For UK industrial enterprise to seize the opportunity, simply saying “invest in automation” is rather simplistic. And it’s just not an option for most businesses to stop production and build flashy new plant. However, taking a strategic and structured approach to rapid evolution can set any enterprise on the road to becoming much more efficient and agile – the two key constituents of a successful and sustainable industrial sector for the next ten years and into the future.

The information revolution, the industrial application of which is at the heart of the nascent industrial revolution, relies on a highly connected and automated approach to business. At Rockwell Automation, we call this The Connected Enterprise. The concept is remarkably simple but the effect is very powerful. The Connected Enterprise is about bringing people, processes and technology together through the convergence of information technology and operational technology into a single unified industrial business architecture. And because it’s a continuous process of strategic, systematic evolution, the benefits begin with first phases of implementation and can continue long into the future.

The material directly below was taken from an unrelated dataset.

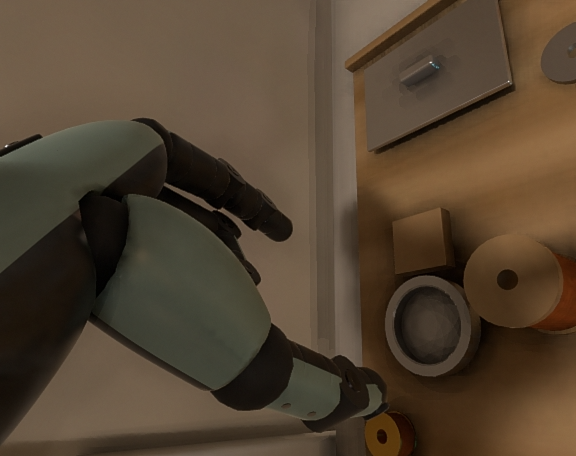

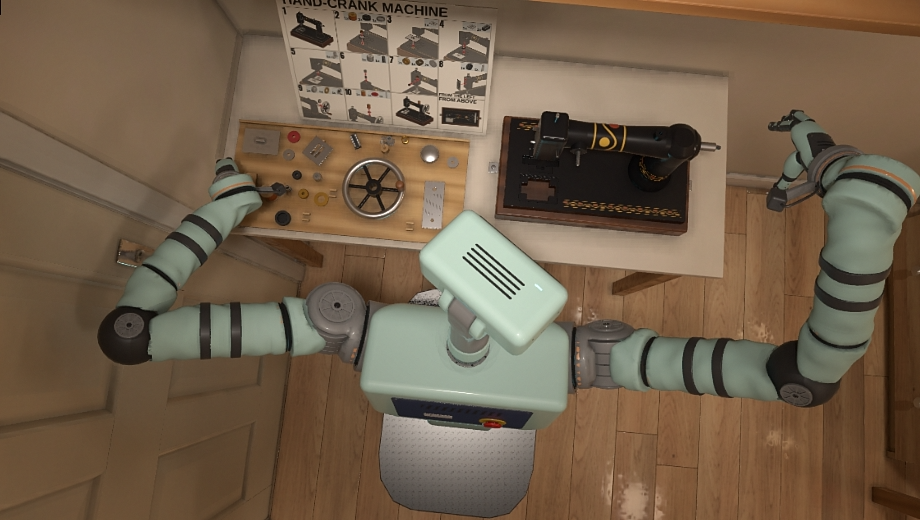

The lifeblood of the Industrial Internet of Things revolution is information. It is about the data that is increasingly available from every internet connected element of any industrial process - from a confectionery line to an oil pipeline. But in order to turn that data into usable intelligence it must be collected, collated and processed. That’s a question of making enterprises smarter and more connected, and it can start now. It must start now, in fact, if we’re to seize the opportunity.

So let’s not talk down UK industry, let’s get connected and bring the future closer, quicker.